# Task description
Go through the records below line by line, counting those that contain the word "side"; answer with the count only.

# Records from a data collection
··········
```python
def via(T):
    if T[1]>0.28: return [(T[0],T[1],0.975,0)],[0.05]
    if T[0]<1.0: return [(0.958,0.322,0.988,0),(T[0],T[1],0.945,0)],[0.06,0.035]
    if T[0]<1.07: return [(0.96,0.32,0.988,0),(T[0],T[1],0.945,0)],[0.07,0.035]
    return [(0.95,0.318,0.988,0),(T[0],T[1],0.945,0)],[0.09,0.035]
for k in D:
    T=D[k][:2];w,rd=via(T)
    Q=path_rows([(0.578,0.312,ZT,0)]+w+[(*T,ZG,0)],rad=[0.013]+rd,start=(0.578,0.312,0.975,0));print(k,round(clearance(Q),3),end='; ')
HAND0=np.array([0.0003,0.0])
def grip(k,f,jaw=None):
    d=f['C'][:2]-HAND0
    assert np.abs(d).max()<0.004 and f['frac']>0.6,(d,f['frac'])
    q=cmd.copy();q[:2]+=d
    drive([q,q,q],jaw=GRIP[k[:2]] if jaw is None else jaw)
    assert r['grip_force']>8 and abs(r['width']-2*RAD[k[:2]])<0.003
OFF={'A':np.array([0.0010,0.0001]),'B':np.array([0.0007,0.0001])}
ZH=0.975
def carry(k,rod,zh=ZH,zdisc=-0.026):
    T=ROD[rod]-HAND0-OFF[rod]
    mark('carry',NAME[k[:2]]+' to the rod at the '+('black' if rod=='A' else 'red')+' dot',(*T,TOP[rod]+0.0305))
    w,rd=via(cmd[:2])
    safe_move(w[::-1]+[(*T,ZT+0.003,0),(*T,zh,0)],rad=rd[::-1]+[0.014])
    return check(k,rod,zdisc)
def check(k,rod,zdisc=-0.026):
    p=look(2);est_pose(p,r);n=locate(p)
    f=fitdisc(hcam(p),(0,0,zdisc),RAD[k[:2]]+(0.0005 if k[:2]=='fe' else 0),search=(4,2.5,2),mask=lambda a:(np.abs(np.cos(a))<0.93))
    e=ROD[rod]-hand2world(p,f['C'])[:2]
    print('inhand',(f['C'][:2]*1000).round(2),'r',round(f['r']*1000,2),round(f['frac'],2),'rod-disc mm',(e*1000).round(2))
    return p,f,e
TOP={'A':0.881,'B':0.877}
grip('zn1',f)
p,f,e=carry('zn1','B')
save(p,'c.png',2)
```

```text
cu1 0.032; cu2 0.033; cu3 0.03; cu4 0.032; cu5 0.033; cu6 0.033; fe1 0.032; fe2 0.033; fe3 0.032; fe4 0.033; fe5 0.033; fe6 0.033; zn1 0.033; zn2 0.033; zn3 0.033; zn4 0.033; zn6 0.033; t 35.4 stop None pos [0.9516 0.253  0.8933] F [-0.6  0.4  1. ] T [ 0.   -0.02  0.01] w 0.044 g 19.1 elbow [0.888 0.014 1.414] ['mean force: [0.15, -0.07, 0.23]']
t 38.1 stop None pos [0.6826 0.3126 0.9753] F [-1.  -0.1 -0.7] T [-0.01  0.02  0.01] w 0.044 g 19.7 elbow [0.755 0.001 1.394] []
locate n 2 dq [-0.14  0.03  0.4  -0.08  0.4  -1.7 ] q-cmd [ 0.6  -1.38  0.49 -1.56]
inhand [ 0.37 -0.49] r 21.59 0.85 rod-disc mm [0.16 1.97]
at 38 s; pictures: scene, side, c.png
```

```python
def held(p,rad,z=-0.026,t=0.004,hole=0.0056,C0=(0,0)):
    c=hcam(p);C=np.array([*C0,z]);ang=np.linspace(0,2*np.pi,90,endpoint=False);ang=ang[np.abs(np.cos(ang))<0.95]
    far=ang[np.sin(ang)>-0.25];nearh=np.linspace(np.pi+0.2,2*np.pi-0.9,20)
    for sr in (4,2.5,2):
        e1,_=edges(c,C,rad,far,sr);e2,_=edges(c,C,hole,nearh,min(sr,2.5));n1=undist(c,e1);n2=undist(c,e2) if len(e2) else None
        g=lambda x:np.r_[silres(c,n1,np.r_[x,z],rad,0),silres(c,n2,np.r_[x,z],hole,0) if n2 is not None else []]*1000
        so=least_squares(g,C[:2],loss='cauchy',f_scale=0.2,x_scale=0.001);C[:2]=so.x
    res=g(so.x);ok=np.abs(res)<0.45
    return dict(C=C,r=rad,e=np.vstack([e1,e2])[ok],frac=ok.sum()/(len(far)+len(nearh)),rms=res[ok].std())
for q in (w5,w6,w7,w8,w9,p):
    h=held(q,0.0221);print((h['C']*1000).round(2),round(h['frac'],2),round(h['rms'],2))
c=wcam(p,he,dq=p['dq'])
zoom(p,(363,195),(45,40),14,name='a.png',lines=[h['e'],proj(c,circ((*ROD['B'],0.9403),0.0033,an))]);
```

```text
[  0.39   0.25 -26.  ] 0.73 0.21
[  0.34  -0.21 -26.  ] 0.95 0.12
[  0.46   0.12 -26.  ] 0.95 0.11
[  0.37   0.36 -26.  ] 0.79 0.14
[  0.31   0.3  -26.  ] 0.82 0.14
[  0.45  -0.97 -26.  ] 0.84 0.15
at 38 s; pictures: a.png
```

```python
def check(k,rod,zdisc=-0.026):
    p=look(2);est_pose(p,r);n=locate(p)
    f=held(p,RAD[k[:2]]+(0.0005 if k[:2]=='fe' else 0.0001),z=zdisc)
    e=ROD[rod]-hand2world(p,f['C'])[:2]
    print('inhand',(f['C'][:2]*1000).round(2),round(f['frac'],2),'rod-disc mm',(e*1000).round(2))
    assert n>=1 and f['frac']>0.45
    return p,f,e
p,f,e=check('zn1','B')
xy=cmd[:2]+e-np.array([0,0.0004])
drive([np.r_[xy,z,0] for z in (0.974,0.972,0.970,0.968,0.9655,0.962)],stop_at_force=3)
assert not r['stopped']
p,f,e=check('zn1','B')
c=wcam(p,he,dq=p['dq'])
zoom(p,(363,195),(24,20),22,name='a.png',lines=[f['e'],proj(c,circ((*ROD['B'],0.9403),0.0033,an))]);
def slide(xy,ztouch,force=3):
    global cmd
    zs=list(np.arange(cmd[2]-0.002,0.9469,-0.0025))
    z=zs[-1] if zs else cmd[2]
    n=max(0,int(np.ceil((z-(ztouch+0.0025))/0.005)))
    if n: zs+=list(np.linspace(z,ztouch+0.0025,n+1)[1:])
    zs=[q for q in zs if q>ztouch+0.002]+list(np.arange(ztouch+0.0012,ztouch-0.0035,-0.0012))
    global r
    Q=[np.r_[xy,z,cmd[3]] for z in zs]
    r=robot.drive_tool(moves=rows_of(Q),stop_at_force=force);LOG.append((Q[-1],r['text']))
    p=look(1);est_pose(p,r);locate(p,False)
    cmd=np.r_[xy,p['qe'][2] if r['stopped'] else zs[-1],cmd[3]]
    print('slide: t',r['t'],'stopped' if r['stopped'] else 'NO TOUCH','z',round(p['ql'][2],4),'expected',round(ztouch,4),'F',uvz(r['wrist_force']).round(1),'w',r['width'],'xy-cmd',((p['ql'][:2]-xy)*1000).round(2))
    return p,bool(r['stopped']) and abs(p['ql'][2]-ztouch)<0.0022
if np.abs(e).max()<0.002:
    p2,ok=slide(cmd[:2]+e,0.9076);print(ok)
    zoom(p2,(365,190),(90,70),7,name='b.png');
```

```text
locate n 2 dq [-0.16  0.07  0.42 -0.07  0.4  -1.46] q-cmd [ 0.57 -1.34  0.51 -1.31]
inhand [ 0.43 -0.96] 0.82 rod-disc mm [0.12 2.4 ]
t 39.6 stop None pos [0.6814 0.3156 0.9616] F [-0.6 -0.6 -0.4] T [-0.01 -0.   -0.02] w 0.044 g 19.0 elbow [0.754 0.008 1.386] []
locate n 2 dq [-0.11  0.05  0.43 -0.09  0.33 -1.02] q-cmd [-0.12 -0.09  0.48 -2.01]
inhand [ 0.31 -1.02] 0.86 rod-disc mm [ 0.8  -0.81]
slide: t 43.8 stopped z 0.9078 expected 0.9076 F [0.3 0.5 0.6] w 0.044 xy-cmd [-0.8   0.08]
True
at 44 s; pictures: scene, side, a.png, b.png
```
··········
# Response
2